In a position paper published last week, organisations such as CDP and the Climate Disclosure Standards Board set out their joint plan to provide companies with improved frameworks to help measure progress towards all 17 of the SDGs.
By working together through the Corporate Reporting Dialogue, an initiative set up in 2014 by the International Integrated Reporting Council (IIRC), the organisations said they aimed to boost business understanding of the links between the goals, financial performance, and risk management.
The Dialogue, which came in response to market calls for greater consistency between corporate reporting frameworks and standards, includes CDP, Climate Disclosure Standards Board, the Global Reporting Initiative, the International Integrated Reporting Council, the International Organization for Standardization, and the Sustainability Accounting Standards Board.
The new co-authored paper - entitled SDGs and the future of corporate reporting - seeks to identify how corporate reporting can illustrate which specific SDGs are relevant to a company's business model, thereby enabling both businesses and investors to focus on those SDGs most likely to affect financial performance, explained the IIRC.
Adopted in 2015 and running through to 2030, the SDGs set 17 goals and 169 sub-targets covering almost every aspect of sustainable development, including poverty eradication, climate action, gender rights, education, and biodiversity.
They have been praised by experts for highlighting the integrated and global nature of global economic development and the risks the world faces. As such they have been adopted by many businesses as a means of shaping and driving their sustainability efforts.
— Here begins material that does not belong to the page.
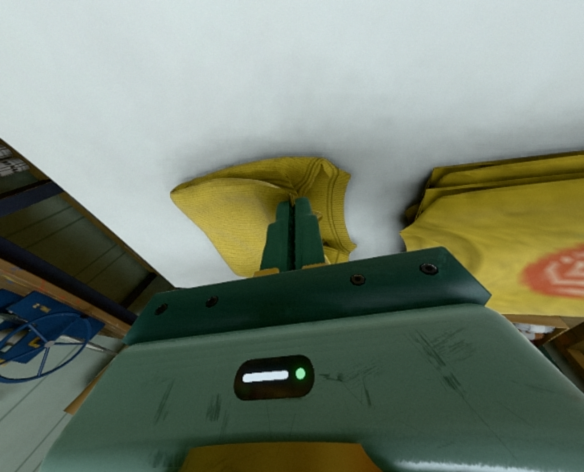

However, the SDGs have also been criticised in some quarters for being too complex and wide-rangin, making it difficult for businesses, governments, and investors to develop effective SDG strategies.
The new paper attempts to highlight how businesses can use the SDGs as a framework for their sustainability programmes and emphasises the importance of companies more closely integrating financial and non-financial information in their disclosures in order to demonstrate how action on the SDGs creates value for stakeholders in both the short and long term.
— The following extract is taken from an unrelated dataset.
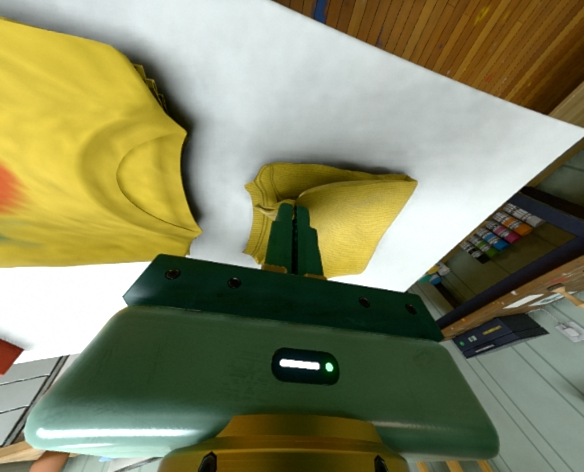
Finally, the paper outlines the work that corporate reporting bodies, framework providers, and standard-setters must undertake to ensure businesses have guidance on how to assess progress against the 17 SDGs' underlying 169 sub-targets and that they are producing "meaningful" information for investors and stakeholders.
"We will strive with our further co-operation to enable effective and efficient capital allocation for the benefit of companies, investors, and society," the paper states. "This includes providing frameworks that measure progress toward achieving the SDGs, and providing frameworks that enable a better understanding of the link between the SDGs and company financial performance and risk."
The news comes as BMO Global Asset Management today became the latest global investment giant to announce a new fund based on the SDGs.
The BMO SDG Engagement Global Equity Fund has been seeded by UBS Global Wealth Management through its 100 per cent sustainable investing initiative and will take "targeted, impact-focused, active engagement with investee companies" to drive progress on the SDGs.
The fund will hold between 40 to 60 global small- and mid-cap equities that have been selected against strict criteria for quality and value. "Only companies where we see scope for driving improvement towards SDG targets, through a tailored programme of engagement, warrant a place in the portfolio," the company said.
"In our view, responsibly engaging with public companies and changing their behaviour for the better is one of the most exciting new areas of impact investing," said Mark Haefele, chief investment officer at UBS Global Wealth Management. "It also forms a core part of our 100 per cent sustainable cross-asset portfolio for private clients. By improving their social and environmental performance, firms can mitigate risks, support their brands, and take advantage of sustainable business opportunities. For investors, successful engagement should be a win-win result."